The Ardent Sessions with Lucero

Back in 2008 I invited Lucero to come to Ardent Studios to record an episode of The Ardent Sessions to commemorate their 10th anniversary.

The band, which consists of original members Roy Berry (drums), Ben Nichols (vocals, guitar), John C. Stubblefield (bass), and Brian Venable (guitar), and additional members Rick Steff (piano, organ, accordion) and Todd Beene (pedal steel), plus a horn section with Jim Spake (saxophone), and Nahshon Benford (trumpet), is currently on the the Warped Tour and plan to begin recording their next album in Memphis in the fall.

But since this is Lucero: The TVD Takeover Week – I thought it might be a treat to revisit this recording.

“The second show we ever played (13 years ago), James Manning saw us and told us we were going to be the next big thing – he said, ‘Next year you’re going to be huge!’” laughs Venable.

Ardent Sessions – Lucero

“After a while you just stop listening and taking it to heart” says Berry.

“What exactly are we supposed to be on the verge of?” adds Nichols.

“We’re on the verge of being here again next year…” says Stubblefield.

Just as the name of their album declared; they’re “Nobody’s Darlings” but they’ve certainly gained a fair amount of respect from fickle music consumers, with each new album outselling the last.

They’ve gone south to Mississippi and turned to legendary musician Jim Dickinson to lead the way at his Zebra Ranch studio, and sought out David Lowery of Camper Van Beethoven and Cracker fame to produce along with engineer Alan Weatherman at Sound of Music, inRichmond,VA.

“I think we are capable of producing our own stuff” says Nichols. “But it helps to have someone when it comes down to a tie to make a call.
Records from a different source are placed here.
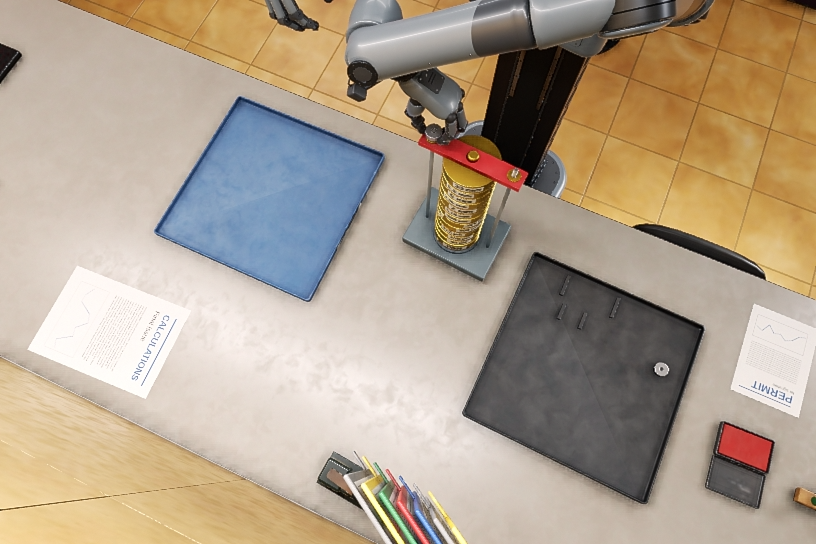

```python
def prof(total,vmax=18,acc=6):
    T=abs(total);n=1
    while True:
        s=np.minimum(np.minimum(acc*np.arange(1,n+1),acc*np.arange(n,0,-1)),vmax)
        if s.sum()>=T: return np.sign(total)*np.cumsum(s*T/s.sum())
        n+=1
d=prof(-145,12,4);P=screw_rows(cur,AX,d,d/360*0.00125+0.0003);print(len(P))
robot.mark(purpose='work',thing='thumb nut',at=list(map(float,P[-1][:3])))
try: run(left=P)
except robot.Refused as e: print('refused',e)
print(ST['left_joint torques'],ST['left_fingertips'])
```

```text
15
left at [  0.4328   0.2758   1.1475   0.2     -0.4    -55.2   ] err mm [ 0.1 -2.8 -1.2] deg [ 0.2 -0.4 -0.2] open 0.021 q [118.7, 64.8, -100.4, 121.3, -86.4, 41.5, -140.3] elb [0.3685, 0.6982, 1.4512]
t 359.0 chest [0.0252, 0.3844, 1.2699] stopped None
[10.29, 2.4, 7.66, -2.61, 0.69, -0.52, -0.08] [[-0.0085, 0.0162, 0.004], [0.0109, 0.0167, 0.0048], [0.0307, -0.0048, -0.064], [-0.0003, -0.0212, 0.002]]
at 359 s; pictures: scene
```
It’s an unbiased vote, someone with an outside voice.”

“It’s kind of like a really good bus driver or a ship captain, if they’re good you don’t really notice them but they get you there” adds Stubblefield.

The band has gained a richer, fuller sound on the last few albums. Along with Nichols signature bourbon-soaked drawl on songs about blue-collar protagonists and the problems they face in life and love, the addition of Rick Steff on piano, organ and accordion has upped the band’s ante from simple bar band rock songs to arena ready anthems. It was Stubblefield who brought Steff by practice one night. It was a chance addition that ended up being intrinsic to the band’s musical evolution.

“Rick definitely affected the end product in a very big way” says Nichols. “He practiced with us as we were writing the songs and he enjoyed that because as a hired keyboard player, he’s usually just added on, but he was with us from the beginning and became very integral to the songs.”

“He showed up with charts for all the songs we gave him, he probably knows all the songs better than we do” adds Venable.

Brian Venable, Rick Steff and Ben Nichols

The new songs cover the standard Lucero territory: Desire for a better life, for accomplishment, for forgiveness, for love. It’s this subject matter that has garnered them more than a few comparisons to Bruce Springsteen, another musical working class hero. It’s a comparison that the band doesn’t seem to mind and will hopefully help them shake the alt-country label that has followed them for years.

“I’ve always been a big Springsteen fan, and it’s something that I have listened to the whole time Lucero has been in existence” admits Nichols. “It just took time to work that into what we were doing, and Rick allowed us to work that in more, and write that more epic sounding rock song.”

“I just always look forward to seeing how people respond to the new record” admits Nichols.